CNS demyelinating autoimmune diseases are autoimmune diseases which primarily affect the central nervous system.

==Types==
Examples include:
- Diffuse cerebral sclerosis of Schilder
- Acute disseminated encephalomyelitis
- Acute hemorrhagic leukoencephalitis
- Multiple sclerosis (though the cause is unknown, it is sure that immune system is involved)
- Transverse myelitis
- Neuromyelitis optica

==Presentation==
Since the neural impulse is inhibited in this condition it may lead to paresthesia, muscle weakness, unsteady gait, paralysis, vision loss and other motor dysfunctions.

==Causes==
CNS demyelination autoimmune disease causes the myelin sheath to deteriorate since the sense of recognition of self is lost.

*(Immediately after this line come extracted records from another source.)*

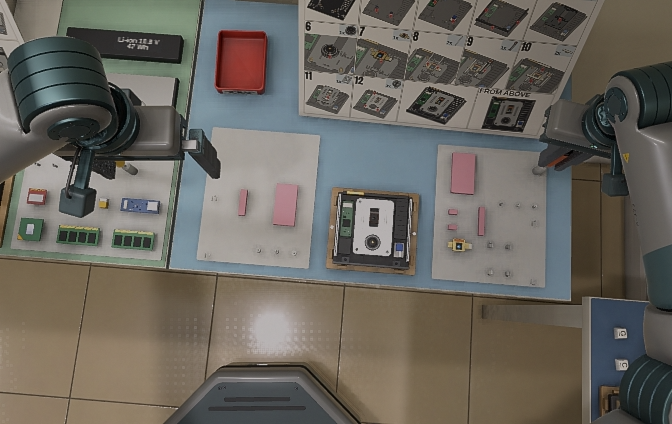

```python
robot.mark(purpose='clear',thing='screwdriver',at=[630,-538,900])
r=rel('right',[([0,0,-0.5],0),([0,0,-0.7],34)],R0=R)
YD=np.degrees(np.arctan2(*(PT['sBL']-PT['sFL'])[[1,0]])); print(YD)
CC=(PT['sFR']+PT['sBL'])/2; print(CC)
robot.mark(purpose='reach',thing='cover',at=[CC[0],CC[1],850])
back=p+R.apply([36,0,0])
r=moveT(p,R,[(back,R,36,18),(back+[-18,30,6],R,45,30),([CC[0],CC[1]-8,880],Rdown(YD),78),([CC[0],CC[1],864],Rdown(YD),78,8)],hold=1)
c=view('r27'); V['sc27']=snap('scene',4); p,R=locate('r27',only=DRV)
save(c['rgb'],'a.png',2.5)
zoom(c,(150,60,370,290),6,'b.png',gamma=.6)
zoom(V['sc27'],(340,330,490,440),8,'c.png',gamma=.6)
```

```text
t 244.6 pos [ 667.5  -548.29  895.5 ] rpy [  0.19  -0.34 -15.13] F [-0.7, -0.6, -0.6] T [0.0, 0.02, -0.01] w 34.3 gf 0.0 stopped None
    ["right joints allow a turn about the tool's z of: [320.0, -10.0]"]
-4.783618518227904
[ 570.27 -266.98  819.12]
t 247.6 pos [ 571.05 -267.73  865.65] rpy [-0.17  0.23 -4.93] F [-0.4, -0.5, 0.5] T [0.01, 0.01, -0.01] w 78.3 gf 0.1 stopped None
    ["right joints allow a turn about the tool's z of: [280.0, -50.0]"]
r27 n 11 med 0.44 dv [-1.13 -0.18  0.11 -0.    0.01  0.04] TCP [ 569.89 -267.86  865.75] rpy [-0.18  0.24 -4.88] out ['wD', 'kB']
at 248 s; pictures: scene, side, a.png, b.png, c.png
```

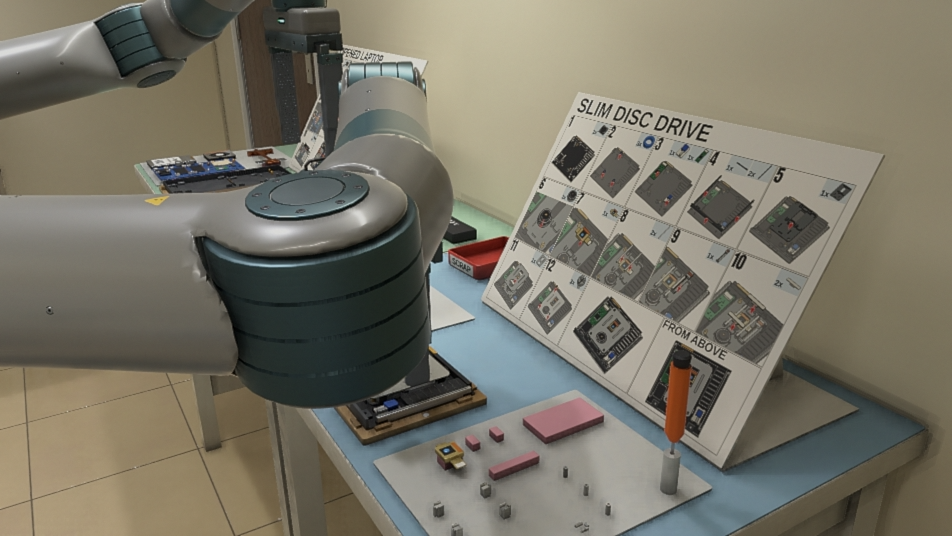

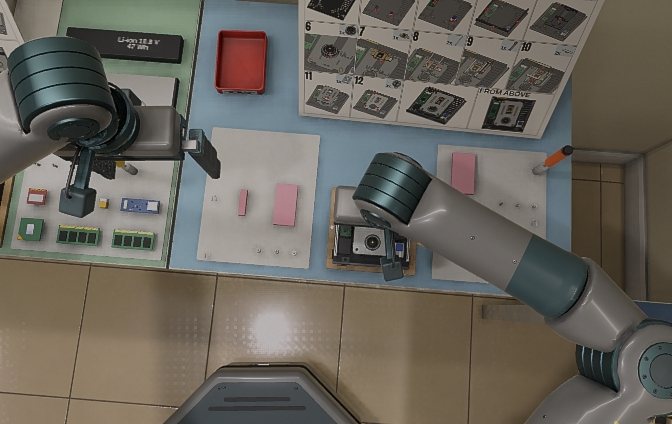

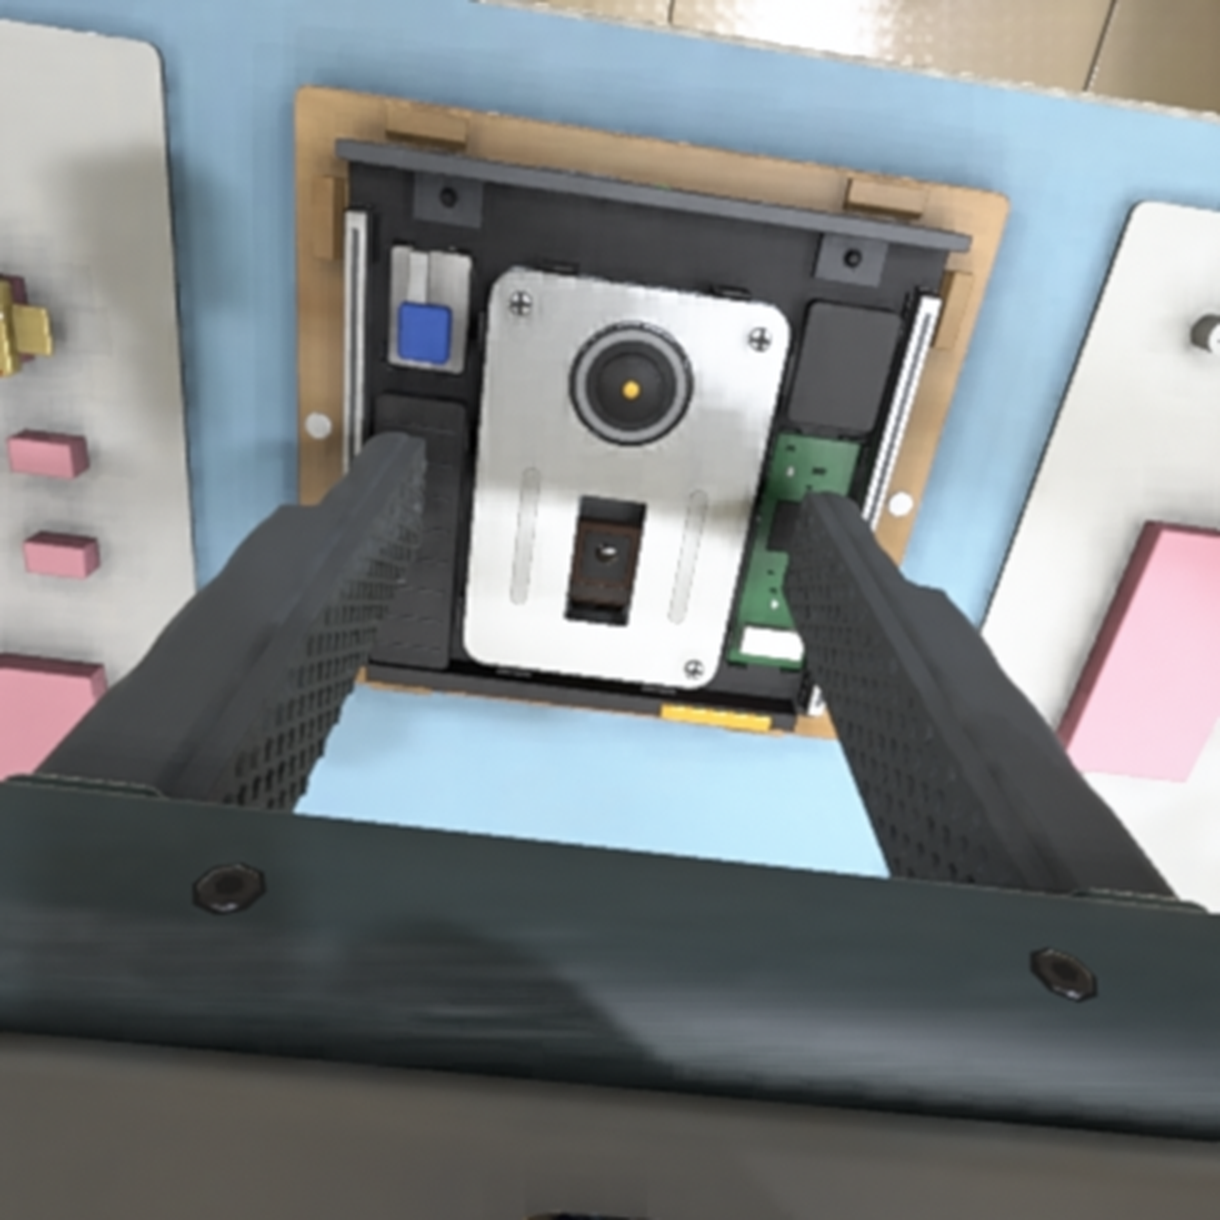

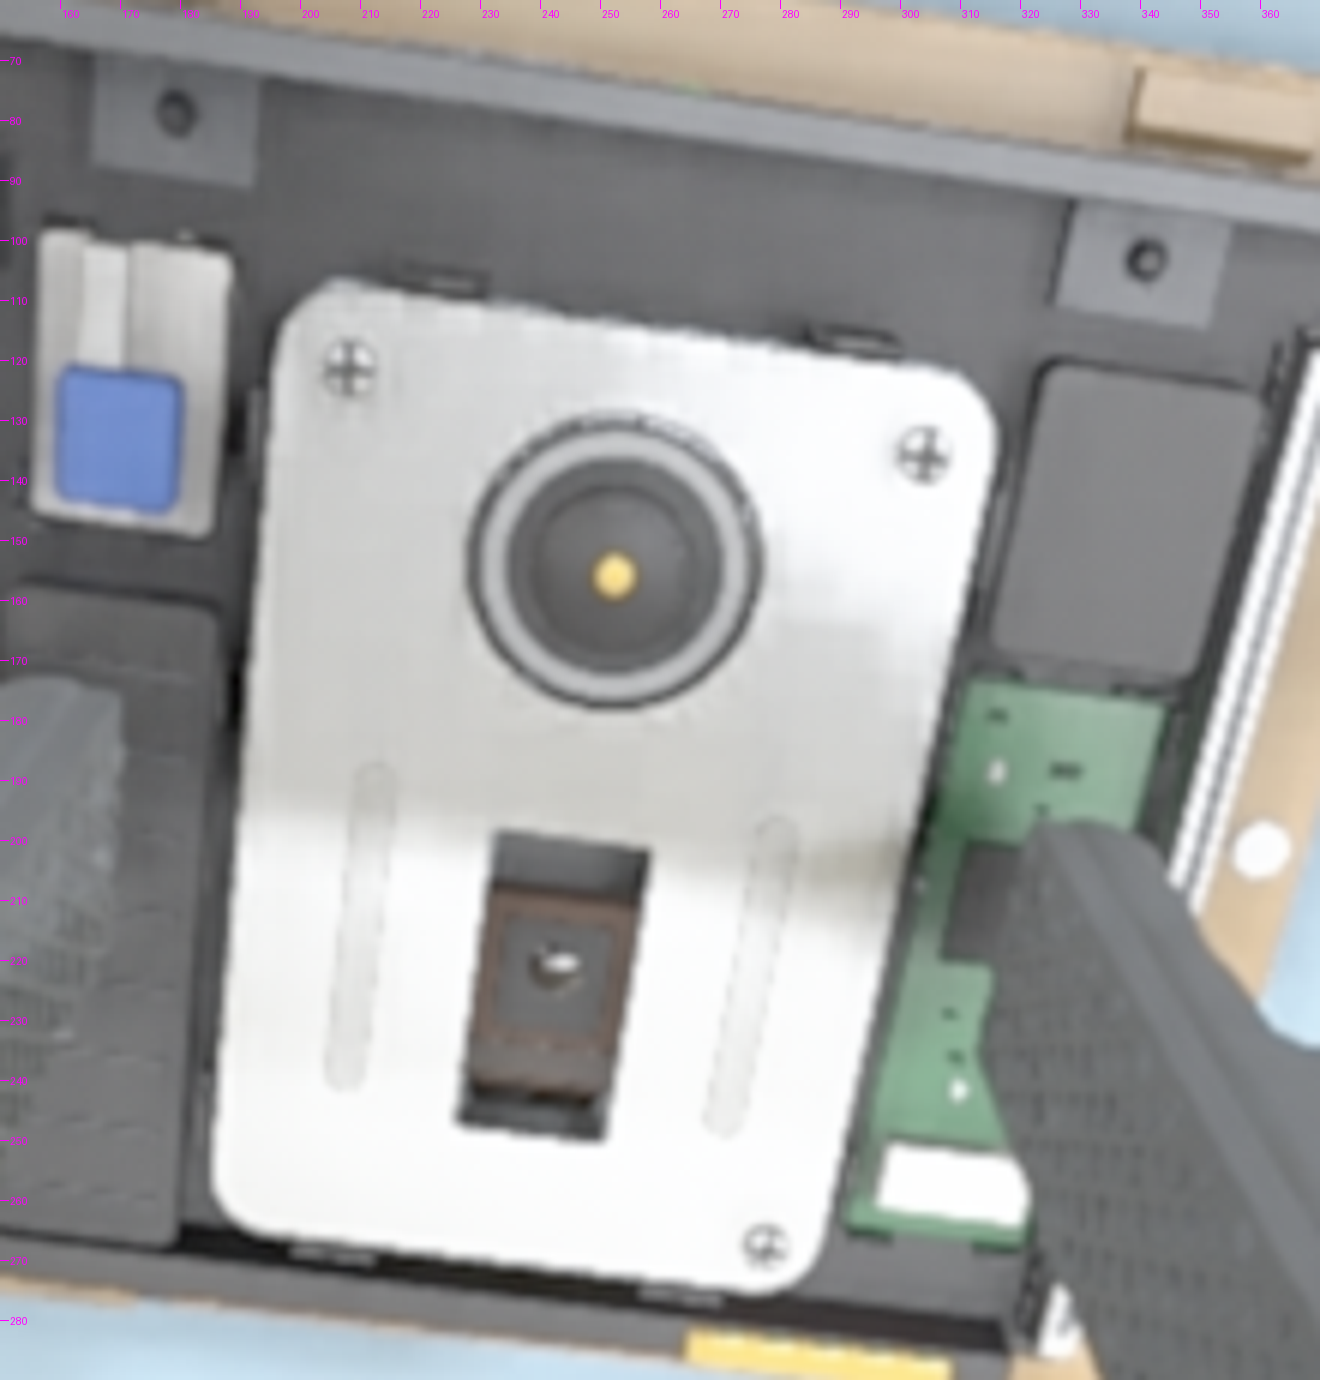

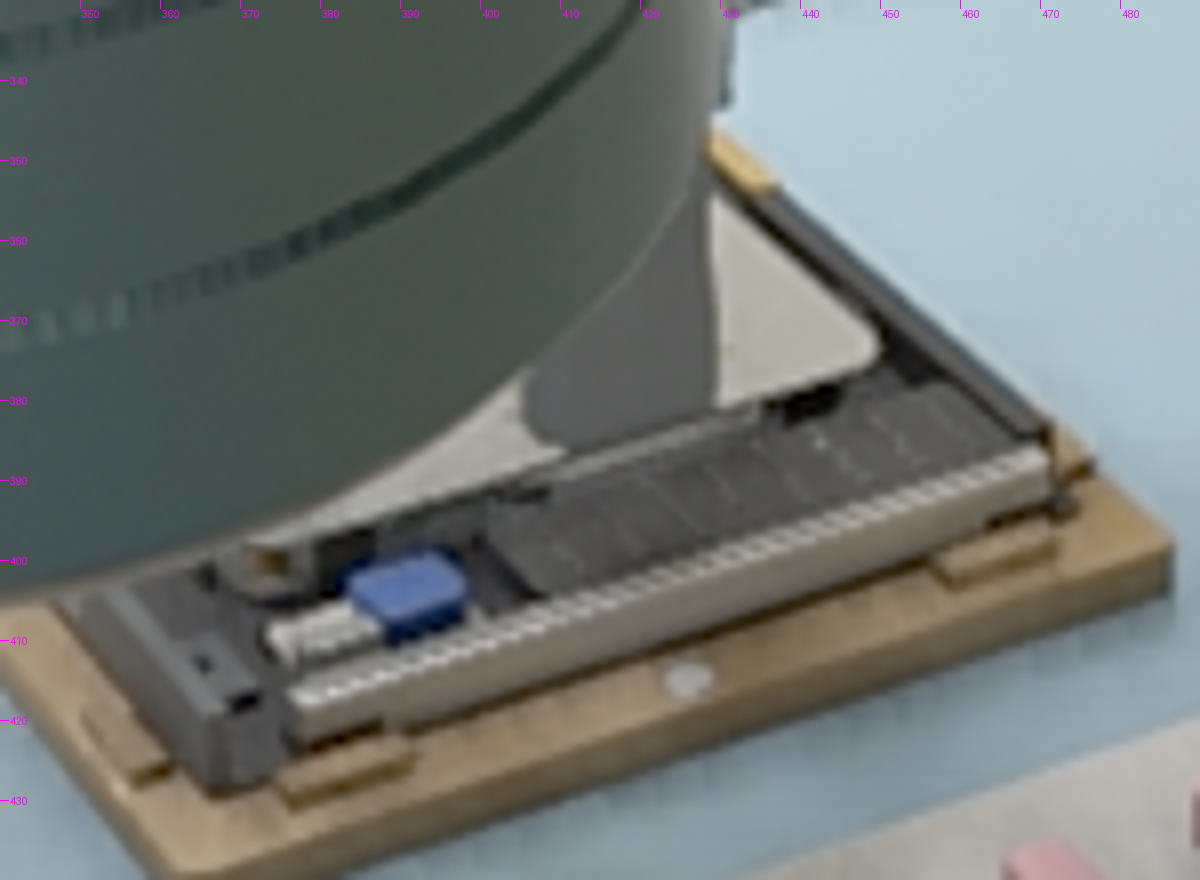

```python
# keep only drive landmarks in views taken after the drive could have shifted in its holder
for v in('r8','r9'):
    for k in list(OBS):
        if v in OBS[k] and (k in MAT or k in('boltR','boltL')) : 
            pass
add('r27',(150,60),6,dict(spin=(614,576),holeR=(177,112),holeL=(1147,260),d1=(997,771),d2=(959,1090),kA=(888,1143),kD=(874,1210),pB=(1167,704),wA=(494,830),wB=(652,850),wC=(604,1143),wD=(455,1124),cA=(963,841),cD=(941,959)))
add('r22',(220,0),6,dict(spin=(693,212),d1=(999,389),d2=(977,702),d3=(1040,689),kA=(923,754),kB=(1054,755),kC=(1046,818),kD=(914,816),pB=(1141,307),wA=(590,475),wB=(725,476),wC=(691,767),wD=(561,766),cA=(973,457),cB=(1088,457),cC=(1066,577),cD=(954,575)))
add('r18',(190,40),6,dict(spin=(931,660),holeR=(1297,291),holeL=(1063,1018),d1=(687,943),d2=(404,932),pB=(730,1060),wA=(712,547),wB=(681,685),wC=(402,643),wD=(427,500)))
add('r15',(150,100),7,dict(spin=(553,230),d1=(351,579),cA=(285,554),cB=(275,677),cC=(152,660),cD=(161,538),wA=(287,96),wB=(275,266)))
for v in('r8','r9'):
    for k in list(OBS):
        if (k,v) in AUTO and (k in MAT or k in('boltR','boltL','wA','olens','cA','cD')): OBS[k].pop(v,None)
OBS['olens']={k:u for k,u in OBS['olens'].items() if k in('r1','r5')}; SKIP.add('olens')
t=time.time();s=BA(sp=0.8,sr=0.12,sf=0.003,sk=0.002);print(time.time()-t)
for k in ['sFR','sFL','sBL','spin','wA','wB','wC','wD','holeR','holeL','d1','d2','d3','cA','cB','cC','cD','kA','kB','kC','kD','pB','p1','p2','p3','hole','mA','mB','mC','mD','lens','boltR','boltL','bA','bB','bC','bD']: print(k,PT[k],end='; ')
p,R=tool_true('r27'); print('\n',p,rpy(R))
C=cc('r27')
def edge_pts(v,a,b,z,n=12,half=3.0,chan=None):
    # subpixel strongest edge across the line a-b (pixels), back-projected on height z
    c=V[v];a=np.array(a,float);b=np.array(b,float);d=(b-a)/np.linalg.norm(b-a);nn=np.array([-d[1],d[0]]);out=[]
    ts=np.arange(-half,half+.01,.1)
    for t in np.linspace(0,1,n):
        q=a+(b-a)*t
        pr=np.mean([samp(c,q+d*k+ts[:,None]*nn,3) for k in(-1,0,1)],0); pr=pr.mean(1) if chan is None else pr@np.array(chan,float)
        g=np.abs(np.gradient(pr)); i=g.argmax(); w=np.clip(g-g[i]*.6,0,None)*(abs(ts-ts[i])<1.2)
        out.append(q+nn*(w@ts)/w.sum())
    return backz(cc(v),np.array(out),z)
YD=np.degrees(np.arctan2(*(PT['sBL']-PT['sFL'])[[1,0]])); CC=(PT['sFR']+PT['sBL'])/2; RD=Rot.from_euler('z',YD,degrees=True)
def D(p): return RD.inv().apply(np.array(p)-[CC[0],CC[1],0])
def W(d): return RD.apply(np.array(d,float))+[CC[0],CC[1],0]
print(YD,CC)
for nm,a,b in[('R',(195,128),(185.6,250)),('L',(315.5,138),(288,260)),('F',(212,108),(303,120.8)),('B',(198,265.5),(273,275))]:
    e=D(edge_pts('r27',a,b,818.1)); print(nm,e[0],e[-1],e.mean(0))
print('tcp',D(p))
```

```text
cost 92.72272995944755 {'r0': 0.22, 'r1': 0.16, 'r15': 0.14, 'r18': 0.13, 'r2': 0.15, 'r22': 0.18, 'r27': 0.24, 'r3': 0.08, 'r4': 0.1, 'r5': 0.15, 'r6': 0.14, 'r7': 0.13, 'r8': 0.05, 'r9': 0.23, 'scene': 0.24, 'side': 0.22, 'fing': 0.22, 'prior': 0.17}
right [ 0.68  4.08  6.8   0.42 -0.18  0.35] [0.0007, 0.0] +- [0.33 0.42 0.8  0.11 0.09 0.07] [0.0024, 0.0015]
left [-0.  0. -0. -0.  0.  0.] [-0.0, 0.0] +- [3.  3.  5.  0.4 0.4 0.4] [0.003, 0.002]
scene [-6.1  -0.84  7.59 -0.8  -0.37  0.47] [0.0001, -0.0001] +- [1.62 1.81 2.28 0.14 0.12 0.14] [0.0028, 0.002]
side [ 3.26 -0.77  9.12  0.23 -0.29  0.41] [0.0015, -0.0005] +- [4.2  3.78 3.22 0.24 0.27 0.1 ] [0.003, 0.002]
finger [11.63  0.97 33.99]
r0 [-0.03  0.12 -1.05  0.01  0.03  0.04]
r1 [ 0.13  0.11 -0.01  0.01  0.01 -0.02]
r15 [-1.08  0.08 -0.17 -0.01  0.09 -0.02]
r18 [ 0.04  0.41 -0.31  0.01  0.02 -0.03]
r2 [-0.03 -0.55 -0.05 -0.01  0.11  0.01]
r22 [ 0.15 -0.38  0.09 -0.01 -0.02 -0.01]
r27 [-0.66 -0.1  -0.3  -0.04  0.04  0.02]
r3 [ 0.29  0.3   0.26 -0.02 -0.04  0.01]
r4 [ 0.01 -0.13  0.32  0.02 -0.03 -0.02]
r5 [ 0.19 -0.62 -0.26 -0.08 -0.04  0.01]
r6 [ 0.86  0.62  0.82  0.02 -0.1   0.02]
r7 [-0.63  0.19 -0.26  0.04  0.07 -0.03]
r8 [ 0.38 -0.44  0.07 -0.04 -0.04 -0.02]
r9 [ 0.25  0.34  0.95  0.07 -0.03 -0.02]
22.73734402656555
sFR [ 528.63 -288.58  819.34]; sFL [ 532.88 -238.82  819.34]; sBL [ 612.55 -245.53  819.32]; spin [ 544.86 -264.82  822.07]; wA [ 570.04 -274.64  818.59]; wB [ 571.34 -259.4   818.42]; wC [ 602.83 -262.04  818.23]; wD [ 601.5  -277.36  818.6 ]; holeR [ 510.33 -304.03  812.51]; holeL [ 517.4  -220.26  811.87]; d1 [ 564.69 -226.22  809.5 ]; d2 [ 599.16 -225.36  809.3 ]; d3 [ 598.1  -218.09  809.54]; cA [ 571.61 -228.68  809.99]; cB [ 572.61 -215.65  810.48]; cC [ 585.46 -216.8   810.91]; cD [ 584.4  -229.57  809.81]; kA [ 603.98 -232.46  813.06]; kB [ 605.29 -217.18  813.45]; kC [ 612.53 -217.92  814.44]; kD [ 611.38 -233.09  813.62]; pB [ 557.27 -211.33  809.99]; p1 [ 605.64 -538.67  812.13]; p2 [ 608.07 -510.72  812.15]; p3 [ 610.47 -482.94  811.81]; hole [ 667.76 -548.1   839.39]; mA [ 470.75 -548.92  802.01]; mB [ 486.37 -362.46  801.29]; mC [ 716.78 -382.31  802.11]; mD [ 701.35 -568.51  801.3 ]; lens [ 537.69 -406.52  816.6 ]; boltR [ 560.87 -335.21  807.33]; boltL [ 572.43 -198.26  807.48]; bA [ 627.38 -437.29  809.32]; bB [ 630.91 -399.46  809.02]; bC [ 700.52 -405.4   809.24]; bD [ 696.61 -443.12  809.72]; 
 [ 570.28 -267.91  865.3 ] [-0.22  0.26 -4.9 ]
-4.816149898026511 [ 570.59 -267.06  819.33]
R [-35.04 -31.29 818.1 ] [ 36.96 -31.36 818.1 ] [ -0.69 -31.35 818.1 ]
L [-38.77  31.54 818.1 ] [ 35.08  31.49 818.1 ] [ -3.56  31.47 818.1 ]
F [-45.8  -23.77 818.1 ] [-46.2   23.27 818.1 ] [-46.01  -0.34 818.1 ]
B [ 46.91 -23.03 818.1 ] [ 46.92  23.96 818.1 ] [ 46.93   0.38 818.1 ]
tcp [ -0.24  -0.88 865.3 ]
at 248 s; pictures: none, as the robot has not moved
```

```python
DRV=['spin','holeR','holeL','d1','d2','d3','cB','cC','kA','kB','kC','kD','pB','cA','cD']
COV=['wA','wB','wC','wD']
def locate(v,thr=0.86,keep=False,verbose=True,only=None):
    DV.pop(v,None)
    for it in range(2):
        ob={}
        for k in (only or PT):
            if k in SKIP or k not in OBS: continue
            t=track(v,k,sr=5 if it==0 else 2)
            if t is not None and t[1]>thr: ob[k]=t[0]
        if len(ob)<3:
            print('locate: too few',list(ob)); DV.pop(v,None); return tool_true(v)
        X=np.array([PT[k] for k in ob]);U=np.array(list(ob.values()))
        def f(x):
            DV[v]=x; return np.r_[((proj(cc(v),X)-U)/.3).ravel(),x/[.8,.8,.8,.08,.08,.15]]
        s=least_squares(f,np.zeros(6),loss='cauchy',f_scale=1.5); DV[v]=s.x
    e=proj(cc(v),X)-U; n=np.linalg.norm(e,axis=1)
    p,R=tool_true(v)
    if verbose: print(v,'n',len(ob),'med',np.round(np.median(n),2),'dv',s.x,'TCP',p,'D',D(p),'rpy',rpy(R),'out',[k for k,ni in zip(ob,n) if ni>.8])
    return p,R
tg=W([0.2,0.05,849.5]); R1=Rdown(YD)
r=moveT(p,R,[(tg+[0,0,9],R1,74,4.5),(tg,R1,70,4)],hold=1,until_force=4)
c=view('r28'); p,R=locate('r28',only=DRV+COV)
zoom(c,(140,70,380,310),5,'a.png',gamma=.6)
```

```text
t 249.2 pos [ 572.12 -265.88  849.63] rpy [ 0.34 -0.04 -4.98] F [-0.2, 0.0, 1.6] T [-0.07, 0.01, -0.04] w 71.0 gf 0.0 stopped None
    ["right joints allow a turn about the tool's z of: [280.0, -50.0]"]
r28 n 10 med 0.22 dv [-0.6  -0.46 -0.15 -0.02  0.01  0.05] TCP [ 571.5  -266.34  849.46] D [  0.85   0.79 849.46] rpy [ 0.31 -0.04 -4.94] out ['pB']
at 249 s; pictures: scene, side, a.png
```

The loss of the myelin insulation either disrupts or prevents neural conduction along the nerve cell's axon.

==Nervous System==
The brain and the spinal cord are the essential components of the central nervous system and it is responsible for the integration of the signals received from the afferent nerves and initiates action. The nerve cells, known as neurons, carry impulses throughout the body and the nerve impulses are carried along the axon. These microscopic nerve fibers, where the action potential occurs, are protected by a white, fatty tissue that surrounds and insulates it, known as the myelin sheath. This insulation helps the axon of a nerve cell with the conduction and speed of the signal along the axon.

==Pathogenesis==
The pathogenesis of the demyelination can vary. Some of the factors that contribute to the deteriorating of the myelin are due to inflammatory processes, acquired metabolic derangements, viral demyelination, and hypoxic-ischaemic demyelination.